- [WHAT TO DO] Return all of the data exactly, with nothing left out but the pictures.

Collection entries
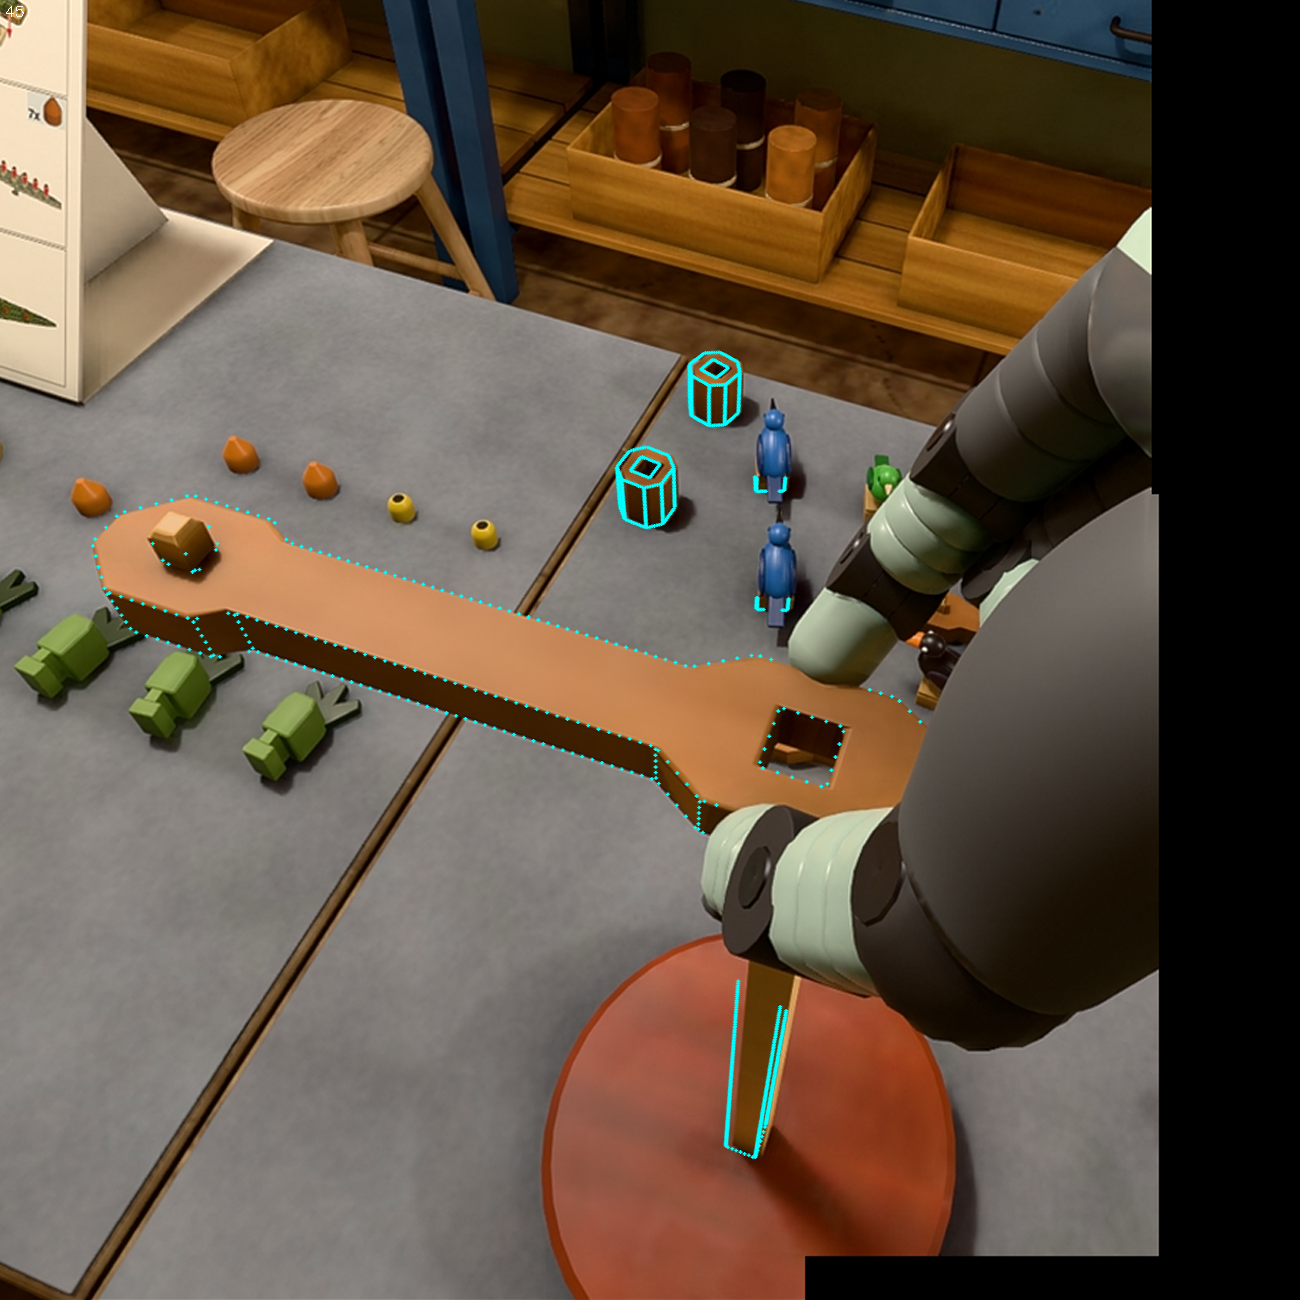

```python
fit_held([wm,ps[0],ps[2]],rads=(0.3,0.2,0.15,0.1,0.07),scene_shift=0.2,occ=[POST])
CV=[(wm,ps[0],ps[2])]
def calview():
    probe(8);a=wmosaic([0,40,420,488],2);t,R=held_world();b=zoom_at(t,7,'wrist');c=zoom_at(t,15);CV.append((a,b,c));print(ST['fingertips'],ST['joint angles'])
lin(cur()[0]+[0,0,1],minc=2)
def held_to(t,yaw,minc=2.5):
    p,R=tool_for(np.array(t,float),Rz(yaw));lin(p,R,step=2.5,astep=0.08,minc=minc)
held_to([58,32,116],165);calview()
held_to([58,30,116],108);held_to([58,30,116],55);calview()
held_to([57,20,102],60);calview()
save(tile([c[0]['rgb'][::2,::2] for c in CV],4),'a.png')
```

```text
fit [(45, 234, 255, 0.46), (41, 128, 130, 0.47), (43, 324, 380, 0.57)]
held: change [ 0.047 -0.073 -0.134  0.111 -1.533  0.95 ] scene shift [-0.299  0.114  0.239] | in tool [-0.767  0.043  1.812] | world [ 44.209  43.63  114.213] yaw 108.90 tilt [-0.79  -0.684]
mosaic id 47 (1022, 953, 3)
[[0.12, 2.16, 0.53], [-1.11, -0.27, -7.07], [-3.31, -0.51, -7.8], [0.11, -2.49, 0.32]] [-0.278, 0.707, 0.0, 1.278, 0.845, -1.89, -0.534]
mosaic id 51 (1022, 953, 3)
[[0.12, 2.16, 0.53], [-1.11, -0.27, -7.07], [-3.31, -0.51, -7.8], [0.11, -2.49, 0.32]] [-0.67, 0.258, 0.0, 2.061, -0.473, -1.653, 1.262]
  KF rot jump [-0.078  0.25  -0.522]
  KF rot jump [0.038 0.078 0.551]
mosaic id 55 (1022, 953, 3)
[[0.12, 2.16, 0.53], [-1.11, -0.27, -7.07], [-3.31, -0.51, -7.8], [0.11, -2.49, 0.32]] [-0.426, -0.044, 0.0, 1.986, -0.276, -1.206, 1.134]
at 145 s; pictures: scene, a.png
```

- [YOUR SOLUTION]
```python
fit_held([wm,ps[0],ps[2]],rads=(0.3,0.2,0.15,0.1,0.07),scene_shift=0.2,occ=[POST])
CV=[(wm,ps[0],ps[2])]
def calview():
    probe(8);a=wmosaic([0,40,420,488],2);t,R=held_world();b=zoom_at(t,7,'wrist');c=zoom_at(t,15);CV.append((a,b,c));print(ST['fingertips'],ST['joint angles'])
lin(cur()[0]+[0,0,1],minc=2)
def held_to(t,yaw,minc=2.5):
    p,R=tool_for(np.array(t,float),Rz(yaw));lin(p,R,step=2.5,astep=0.08,minc=minc)
held_to([58,32,116],165);calview()
held_to([58,30,116],108);held_to([58,30,116],55);calview()
held_to([57,20,102],60);calview()
save(tile([c[0]['rgb'][::2,::2] for c in CV],4),'a.png')
```

```text
fit [(45, 234, 255, 0.46), (41, 128, 130, 0.47), (43, 324, 380, 0.57)]
held: change [ 0.047 -0.073 -0.134  0.111 -1.533  0.95 ] scene shift [-0.299  0.114  0.239] | in tool [-0.767  0.043  1.812] | world [ 44.209  43.63  114.213] yaw 108.90 tilt [-0.79  -0.684]
mosaic id 47 (1022, 953, 3)
[[0.12, 2.16, 0.53], [-1.11, -0.27, -7.07], [-3.31, -0.51, -7.8], [0.11, -2.49, 0.32]] [-0.278, 0.707, 0.0, 1.278, 0.845, -1.89, -0.534]
mosaic id 51 (1022, 953, 3)
[[0.12, 2.16, 0.53], [-1.11, -0.27, -7.07], [-3.31, -0.51, -7.8], [0.11, -2.49, 0.32]] [-0.67, 0.258, 0.0, 2.061, -0.473, -1.653, 1.262]
  KF rot jump [-0.078  0.25  -0.522]
  KF rot jump [0.038 0.078 0.551]
mosaic id 55 (1022, 953, 3)
[[0.12, 2.16, 0.53], [-1.11, -0.27, -7.07], [-3.31, -0.51, -7.8], [0.11, -2.49, 0.32]] [-0.426, -0.044, 0.0, 1.986, -0.276, -1.206, 1.134]
at 145 s; pictures: scene, a.png
```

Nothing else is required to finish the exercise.